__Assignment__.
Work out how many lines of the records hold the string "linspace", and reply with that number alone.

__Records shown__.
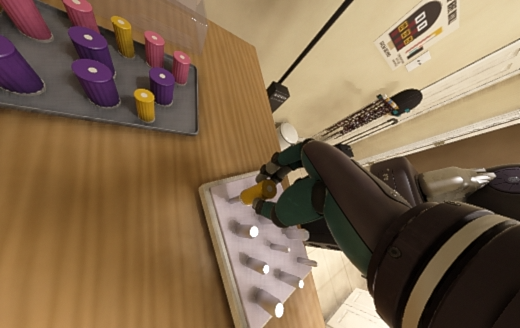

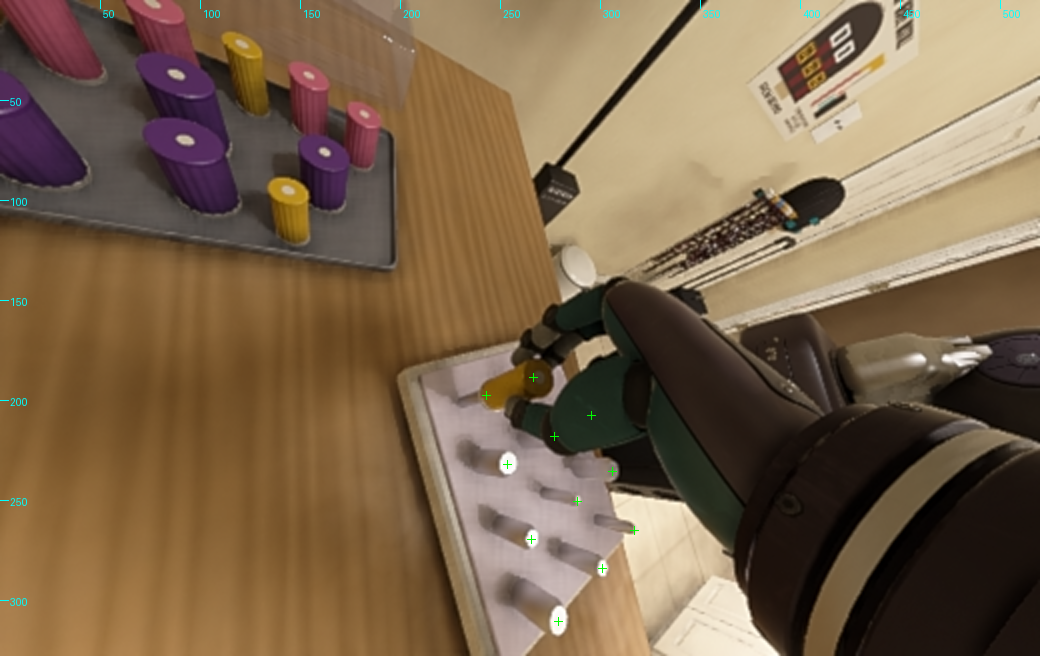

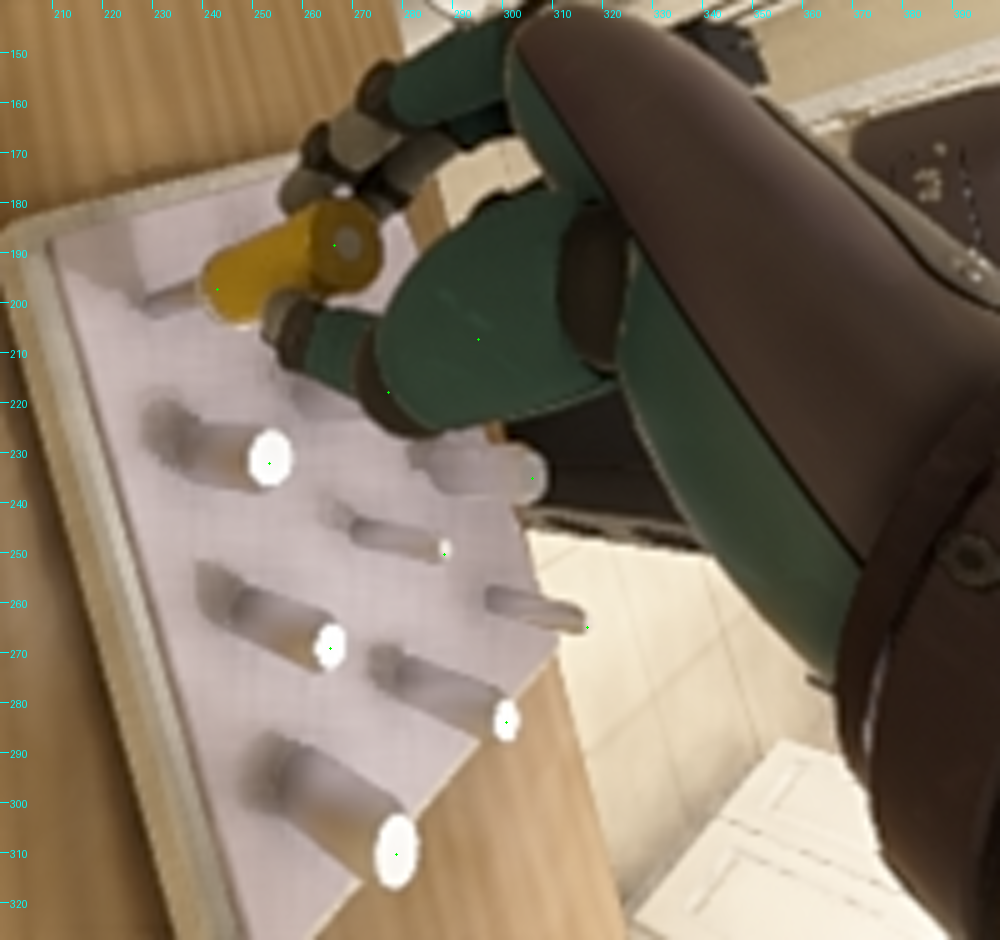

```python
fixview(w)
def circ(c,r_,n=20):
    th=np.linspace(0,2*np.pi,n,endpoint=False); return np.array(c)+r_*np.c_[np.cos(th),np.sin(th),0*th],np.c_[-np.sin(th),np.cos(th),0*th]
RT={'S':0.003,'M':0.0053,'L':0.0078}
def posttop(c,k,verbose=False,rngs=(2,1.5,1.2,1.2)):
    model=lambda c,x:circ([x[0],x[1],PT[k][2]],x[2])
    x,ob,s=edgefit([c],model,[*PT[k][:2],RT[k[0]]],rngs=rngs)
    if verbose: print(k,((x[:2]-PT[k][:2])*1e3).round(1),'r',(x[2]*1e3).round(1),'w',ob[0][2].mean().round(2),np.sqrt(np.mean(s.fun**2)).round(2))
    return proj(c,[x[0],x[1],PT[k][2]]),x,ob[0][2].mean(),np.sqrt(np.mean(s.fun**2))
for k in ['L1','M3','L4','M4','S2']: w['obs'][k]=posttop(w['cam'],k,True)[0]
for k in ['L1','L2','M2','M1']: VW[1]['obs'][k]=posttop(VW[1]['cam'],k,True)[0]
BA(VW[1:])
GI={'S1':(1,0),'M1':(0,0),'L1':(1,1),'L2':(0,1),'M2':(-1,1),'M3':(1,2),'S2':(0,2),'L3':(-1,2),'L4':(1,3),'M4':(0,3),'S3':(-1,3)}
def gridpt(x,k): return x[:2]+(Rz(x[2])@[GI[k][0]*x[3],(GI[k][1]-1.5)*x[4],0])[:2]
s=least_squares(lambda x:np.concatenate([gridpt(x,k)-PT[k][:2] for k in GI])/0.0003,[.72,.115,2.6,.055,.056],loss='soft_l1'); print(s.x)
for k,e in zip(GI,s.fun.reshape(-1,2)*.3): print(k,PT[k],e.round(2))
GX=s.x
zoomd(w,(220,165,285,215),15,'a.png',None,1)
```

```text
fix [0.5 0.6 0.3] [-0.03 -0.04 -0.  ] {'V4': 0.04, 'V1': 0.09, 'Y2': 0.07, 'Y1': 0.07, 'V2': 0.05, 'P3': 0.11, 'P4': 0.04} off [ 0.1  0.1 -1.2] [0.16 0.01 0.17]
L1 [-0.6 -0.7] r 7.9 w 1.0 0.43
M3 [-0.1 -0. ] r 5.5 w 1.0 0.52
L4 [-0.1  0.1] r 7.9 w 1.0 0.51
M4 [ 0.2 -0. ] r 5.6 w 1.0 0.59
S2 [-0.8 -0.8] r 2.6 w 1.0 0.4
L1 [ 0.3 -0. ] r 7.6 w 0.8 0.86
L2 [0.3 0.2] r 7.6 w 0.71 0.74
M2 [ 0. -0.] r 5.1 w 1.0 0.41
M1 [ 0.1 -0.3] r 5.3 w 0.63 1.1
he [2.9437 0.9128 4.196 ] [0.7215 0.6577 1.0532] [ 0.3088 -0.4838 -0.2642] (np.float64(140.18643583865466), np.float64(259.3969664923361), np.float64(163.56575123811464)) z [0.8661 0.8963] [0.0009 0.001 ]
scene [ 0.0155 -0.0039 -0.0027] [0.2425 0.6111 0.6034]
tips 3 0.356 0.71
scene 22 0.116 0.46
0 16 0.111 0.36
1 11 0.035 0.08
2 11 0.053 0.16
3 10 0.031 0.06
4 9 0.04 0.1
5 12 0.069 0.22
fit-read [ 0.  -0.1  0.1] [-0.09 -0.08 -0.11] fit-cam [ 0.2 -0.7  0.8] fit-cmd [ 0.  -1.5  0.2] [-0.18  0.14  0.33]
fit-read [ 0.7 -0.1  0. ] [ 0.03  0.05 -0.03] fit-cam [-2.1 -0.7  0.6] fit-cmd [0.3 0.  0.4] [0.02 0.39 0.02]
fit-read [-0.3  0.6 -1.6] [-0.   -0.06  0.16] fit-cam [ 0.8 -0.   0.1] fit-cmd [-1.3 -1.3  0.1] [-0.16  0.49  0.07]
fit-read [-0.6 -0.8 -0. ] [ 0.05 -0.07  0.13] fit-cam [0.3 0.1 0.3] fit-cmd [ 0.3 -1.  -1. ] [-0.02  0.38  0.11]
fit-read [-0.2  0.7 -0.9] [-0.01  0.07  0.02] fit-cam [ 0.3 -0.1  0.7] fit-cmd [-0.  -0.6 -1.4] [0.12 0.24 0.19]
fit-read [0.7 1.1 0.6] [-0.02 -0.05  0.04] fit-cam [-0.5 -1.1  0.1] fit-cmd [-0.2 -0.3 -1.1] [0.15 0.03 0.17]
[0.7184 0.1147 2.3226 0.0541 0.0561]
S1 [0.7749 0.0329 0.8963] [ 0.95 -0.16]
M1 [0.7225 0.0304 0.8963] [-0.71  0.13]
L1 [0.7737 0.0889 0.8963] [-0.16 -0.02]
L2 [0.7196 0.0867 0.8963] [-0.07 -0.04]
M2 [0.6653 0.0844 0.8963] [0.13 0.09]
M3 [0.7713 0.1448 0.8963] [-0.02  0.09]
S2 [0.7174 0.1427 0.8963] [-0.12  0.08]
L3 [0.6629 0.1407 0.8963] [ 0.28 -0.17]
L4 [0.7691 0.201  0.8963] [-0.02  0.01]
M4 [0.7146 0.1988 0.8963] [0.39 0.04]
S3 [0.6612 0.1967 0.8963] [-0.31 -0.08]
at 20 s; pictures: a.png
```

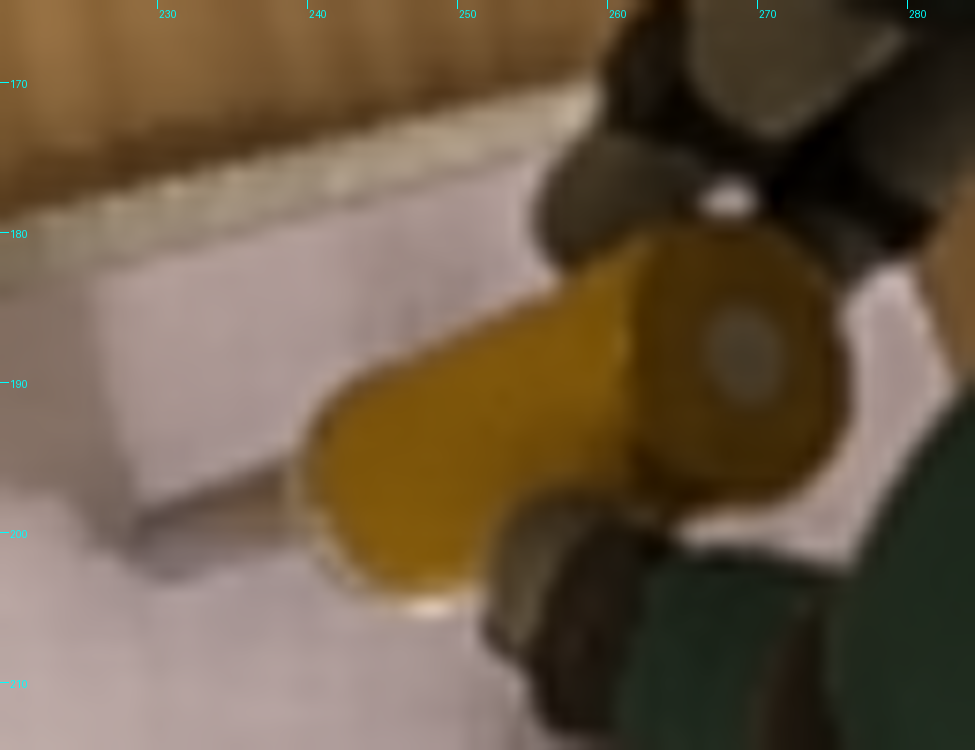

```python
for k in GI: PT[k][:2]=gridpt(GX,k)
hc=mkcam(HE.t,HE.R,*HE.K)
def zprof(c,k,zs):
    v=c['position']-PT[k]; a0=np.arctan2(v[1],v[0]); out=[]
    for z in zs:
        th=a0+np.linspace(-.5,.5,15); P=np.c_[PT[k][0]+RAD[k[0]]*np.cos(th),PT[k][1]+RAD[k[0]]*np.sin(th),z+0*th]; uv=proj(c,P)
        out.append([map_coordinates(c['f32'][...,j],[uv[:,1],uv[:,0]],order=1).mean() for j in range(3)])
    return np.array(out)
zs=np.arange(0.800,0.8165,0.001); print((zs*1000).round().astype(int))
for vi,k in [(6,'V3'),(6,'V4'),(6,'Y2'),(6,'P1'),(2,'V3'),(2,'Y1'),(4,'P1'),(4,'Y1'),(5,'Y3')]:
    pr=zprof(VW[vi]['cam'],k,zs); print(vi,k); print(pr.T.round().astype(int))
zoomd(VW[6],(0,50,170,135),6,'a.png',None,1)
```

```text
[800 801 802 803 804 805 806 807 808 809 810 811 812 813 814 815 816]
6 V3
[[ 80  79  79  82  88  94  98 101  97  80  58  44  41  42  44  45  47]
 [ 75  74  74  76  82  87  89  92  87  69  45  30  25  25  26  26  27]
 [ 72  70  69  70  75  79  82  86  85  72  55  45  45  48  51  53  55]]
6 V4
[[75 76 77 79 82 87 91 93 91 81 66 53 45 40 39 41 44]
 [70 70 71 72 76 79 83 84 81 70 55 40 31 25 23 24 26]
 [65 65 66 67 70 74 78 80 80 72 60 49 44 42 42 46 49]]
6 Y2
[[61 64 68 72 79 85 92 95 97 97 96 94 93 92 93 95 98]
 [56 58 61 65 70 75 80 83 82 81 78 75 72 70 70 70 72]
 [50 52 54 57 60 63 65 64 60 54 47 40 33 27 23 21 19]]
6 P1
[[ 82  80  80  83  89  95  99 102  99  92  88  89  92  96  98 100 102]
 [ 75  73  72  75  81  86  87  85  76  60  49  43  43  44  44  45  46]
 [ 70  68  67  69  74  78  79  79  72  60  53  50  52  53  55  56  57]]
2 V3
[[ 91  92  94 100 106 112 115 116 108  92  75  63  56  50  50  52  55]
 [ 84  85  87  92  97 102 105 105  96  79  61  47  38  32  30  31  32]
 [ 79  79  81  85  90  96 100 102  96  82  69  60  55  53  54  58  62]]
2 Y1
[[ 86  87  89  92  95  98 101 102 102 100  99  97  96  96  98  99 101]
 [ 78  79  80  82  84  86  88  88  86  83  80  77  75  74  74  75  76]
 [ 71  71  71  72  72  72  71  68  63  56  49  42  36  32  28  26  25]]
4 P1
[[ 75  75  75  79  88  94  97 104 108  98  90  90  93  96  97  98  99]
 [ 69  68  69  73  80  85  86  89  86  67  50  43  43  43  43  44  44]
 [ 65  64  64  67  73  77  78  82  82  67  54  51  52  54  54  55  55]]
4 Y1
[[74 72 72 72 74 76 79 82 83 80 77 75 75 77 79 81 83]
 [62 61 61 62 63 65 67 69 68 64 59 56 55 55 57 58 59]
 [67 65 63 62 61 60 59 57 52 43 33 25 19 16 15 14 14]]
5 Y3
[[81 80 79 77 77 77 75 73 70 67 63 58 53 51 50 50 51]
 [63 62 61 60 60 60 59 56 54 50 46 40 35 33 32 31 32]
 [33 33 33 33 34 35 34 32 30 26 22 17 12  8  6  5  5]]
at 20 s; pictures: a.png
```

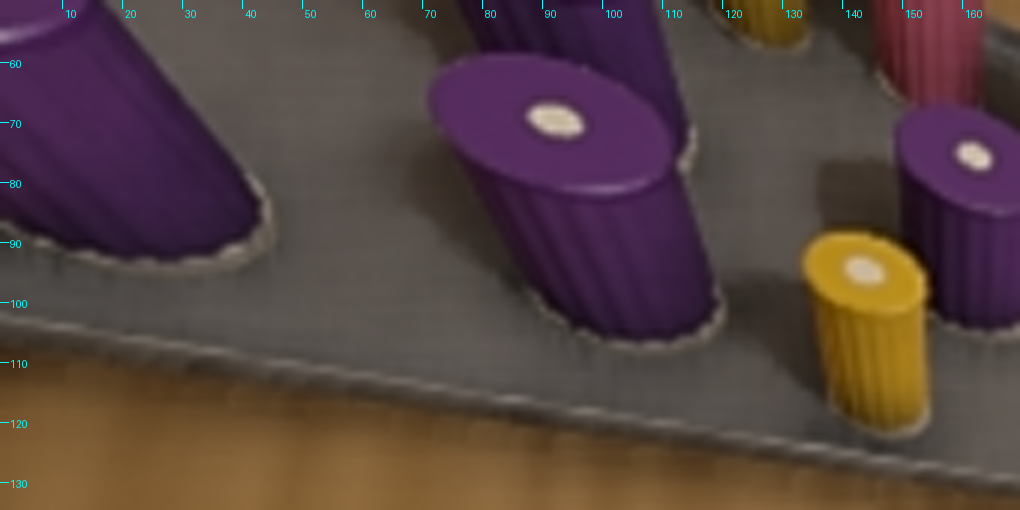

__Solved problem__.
2